As a kid, I preferred firecrackers to Math textbooks. So imagine the irony of me preparing to speak to 12,000 school teachers this coming year. I hope they’ll laugh. Then we’ll dab our eyes together as I tell this powerful story of what one child taught his teacher.
Like me, Teddy Stallard was disinterested in school. Clothes wrinkled. Hair matted. He was smelly and just plain hard to like. Miss Thompson said she loved all the kids the same, but she summoned a certain perverse pleasure from putting Fs at the top of Teddy’s papers. She knew better. She had seen Teddy’s records: 1st Grade: “Teddy shows promise, but poor home situation.” 2nd Grade: “Teddy could do better. Mother seriously ill.” 3rd Grade: “Teddy is a good boy. His mother died this year.” 4th Grade: “Teddy is very slow. His father shows no interest.”
Just before Christmas the kids brought Miss Thompson presents. Teddy’s was badly wrapped in brown paper. Out fell a gaudy rhinestone bracelet and a bottle of cheap perfume. The kids giggled. Miss Thompson shushed them. She put on the bracelet and dabbed perfume on her wrist. “Doesn’t it smell lovely?” And the children agreed. “Miss Thompson,” said Teddy, “you smell just like my mother…and her bracelet looks real pretty on you, too.” When Teddy left, Miss Thompson got down on her knees and asked God to forgive her. The next day she helped all the children, but especially the slow ones.
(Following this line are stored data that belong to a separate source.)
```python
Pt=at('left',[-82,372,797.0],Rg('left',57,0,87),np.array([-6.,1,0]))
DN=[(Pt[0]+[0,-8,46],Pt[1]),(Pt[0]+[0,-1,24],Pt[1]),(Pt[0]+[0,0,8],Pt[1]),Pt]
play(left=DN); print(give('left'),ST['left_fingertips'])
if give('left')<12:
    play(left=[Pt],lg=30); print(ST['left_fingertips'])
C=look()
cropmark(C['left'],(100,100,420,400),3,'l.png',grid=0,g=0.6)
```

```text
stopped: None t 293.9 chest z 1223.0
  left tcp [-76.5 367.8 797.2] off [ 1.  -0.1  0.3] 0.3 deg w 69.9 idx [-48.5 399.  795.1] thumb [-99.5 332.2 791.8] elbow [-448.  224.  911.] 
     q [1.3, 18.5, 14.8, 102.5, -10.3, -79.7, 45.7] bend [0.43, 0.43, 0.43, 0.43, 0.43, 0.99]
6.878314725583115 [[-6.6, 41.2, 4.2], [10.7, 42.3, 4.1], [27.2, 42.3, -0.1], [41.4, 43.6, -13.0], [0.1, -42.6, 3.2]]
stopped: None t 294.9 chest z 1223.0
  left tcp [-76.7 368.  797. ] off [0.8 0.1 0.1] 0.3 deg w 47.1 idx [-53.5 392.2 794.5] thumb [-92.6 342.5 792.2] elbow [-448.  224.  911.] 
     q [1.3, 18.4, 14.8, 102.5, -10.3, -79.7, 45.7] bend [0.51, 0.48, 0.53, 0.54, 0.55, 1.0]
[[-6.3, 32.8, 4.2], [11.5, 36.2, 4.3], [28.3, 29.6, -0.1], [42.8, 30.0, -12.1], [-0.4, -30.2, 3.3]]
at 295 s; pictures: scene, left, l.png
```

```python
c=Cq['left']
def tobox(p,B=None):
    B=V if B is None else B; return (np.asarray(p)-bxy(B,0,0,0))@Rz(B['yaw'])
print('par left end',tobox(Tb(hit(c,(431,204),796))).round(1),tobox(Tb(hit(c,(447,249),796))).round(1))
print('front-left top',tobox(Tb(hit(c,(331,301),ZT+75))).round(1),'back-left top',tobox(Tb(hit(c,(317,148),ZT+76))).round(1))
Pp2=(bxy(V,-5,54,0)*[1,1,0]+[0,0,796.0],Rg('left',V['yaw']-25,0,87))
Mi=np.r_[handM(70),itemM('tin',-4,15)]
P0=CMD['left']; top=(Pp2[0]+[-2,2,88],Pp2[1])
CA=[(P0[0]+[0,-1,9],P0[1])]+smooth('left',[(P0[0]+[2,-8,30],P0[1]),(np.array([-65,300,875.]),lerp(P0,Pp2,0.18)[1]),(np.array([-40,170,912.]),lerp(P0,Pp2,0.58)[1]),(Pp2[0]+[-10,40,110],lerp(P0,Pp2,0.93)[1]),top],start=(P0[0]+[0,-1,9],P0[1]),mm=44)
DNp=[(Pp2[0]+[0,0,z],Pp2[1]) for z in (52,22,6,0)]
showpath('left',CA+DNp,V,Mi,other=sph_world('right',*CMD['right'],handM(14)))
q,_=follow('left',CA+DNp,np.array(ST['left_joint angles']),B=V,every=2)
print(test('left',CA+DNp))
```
Years passed. A letter arrived: “Dear Miss Thompson: I wanted you to be the first to know. I will be graduating 2nd in my class. Love, Teddy Stallard.” Four years later another letter came: “Dear Miss Thompson: They just told me I will be graduating 1st in my class. I wanted you to be the first to know. Love, Teddy.” Four years later: “Dear Miss Thompson: As of today, I am Theodore Stallard, M.D. How about that? I wanted you to be the first to know. I am getting married next month. I want you to come and sit where my mother would sit if she were alive. You are the only family I have now; Dad died last year. Love, Teddy.”
She attended that wedding, of course. She deserved to. Miss Thompson sat proudly where Teddy’s mother would have sat. She had done something for a lost and lonely boy that he would never get over. She not only wore the gifts he gave, she nurtured the gifts he had been given. With God’s help, we can too.